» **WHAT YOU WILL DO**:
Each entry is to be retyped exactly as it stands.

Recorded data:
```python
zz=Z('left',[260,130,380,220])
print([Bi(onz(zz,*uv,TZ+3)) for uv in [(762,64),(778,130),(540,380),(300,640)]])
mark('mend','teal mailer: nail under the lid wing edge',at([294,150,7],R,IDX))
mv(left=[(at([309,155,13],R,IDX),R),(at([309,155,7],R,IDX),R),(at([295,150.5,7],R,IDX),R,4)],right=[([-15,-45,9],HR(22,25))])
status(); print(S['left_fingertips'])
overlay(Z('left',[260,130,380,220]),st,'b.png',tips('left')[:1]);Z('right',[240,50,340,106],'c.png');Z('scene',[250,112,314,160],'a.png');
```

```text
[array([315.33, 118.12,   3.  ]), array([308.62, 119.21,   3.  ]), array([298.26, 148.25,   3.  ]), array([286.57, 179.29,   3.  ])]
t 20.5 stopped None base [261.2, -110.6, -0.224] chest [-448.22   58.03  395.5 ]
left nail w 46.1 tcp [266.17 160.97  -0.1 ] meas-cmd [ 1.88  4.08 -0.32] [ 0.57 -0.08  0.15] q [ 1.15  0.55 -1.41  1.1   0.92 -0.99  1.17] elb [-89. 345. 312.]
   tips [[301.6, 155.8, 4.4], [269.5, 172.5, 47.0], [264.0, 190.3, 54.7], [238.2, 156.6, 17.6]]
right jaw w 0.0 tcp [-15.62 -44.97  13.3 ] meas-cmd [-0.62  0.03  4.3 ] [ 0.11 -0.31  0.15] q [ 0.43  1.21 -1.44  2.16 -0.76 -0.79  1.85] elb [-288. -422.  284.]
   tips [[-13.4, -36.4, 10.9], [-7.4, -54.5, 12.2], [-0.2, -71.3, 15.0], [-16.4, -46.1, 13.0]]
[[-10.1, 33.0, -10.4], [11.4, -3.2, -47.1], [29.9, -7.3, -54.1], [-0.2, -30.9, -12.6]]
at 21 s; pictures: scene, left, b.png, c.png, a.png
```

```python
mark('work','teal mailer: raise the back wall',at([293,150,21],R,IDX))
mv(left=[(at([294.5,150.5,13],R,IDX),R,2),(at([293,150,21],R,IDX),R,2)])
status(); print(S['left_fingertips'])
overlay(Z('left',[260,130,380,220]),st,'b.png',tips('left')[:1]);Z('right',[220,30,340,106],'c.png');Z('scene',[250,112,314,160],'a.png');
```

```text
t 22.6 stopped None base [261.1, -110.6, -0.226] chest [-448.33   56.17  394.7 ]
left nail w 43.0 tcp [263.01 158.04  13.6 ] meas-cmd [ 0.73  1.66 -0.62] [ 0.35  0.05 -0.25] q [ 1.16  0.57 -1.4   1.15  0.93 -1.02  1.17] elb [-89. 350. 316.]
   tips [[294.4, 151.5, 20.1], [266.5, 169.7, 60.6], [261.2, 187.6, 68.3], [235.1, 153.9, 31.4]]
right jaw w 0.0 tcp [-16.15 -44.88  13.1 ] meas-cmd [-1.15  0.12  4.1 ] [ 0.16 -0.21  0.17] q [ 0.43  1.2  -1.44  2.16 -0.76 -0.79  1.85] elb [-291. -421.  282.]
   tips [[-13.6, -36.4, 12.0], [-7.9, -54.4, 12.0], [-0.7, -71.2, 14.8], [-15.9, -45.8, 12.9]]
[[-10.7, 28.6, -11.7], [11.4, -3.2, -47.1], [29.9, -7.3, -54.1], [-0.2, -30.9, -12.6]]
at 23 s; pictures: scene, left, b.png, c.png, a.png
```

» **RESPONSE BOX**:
```python
zz=Z('left',[260,130,380,220])
print([Bi(onz(zz,*uv,TZ+3)) for uv in [(762,64),(778,130),(540,380),(300,640)]])
mark('mend','teal mailer: nail under the lid wing edge',at([294,150,7],R,IDX))
mv(left=[(at([309,155,13],R,IDX),R),(at([309,155,7],R,IDX),R),(at([295,150.5,7],R,IDX),R,4)],right=[([-15,-45,9],HR(22,25))])
status(); print(S['left_fingertips'])
overlay(Z('left',[260,130,380,220]),st,'b.png',tips('left')[:1]);Z('right',[240,50,340,106],'c.png');Z('scene',[250,112,314,160],'a.png');
```

```text
[array([315.33, 118.12,   3.  ]), array([308.62, 119.21,   3.  ]), array([298.26, 148.25,   3.  ]), array([286.57, 179.29,   3.  ])]
t 20.5 stopped None base [261.2, -110.6, -0.224] chest [-448.22   58.03  395.5 ]
left nail w 46.1 tcp [266.17 160.97  -0.1 ] meas-cmd [ 1.88  4.08 -0.32] [ 0.57 -0.08  0.15] q [ 1.15  0.55 -1.41  1.1   0.92 -0.99  1.17] elb [-89. 345. 312.]
   tips [[301.6, 155.8, 4.4], [269.5, 172.5, 47.0], [264.0, 190.3, 54.7], [238.2, 156.6, 17.6]]
right jaw w 0.0 tcp [-15.62 -44.97  13.3 ] meas-cmd [-0.62  0.03  4.3 ] [ 0.11 -0.31  0.15] q [ 0.43  1.21 -1.44  2.16 -0.76 -0.79  1.85] elb [-288. -422.  284.]
   tips [[-13.4, -36.4, 10.9], [-7.4, -54.5, 12.2], [-0.2, -71.3, 15.0], [-16.4, -46.1, 13.0]]
[[-10.1, 33.0, -10.4], [11.4, -3.2, -47.1], [29.9, -7.3, -54.1], [-0.2, -30.9, -12.6]]
at 21 s; pictures: scene, left, b.png, c.png, a.png
```

```python
mark('work','teal mailer: raise the back wall',at([293,150,21],R,IDX))
mv(left=[(at([294.5,150.5,13],R,IDX),R,2),(at([293,150,21],R,IDX),R,2)])
status(); print(S['left_fingertips'])
overlay(Z('left',[260,130,380,220]),st,'b.png',tips('left')[:1]);Z('right',[220,30,340,106],'c.png');Z('scene',[250,112,314,160],'a.png');
```

```text
t 22.6 stopped None base [261.1, -110.6, -0.226] chest [-448.33   56.17  394.7 ]
left nail w 43.0 tcp [263.01 158.04  13.6 ] meas-cmd [ 0.73  1.66 -0.62] [ 0.35  0.05 -0.25] q [ 1.16  0.57 -1.4   1.15  0.93 -1.02  1.17] elb [-89. 350. 316.]
   tips [[294.4, 151.5, 20.1], [266.5, 169.7, 60.6], [261.2, 187.6, 68.3], [235.1, 153.9, 31.4]]
right jaw w 0.0 tcp [-16.15 -44.88  13.1 ] meas-cmd [-1.15  0.12  4.1 ] [ 0.16 -0.21  0.17] q [ 0.43  1.2  -1.44  2.16 -0.76 -0.79  1.85] elb [-291. -421.  282.]
   tips [[-13.6, -36.4, 12.0], [-7.9, -54.4, 12.0], [-0.7, -71.2, 14.8], [-15.9, -45.8, 12.9]]
[[-10.7, 28.6, -11.7], [11.4, -3.2, -47.1], [29.9, -7.3, -54.1], [-0.2, -30.9, -12.6]]
at 23 s; pictures: scene, left, b.png, c.png, a.png
```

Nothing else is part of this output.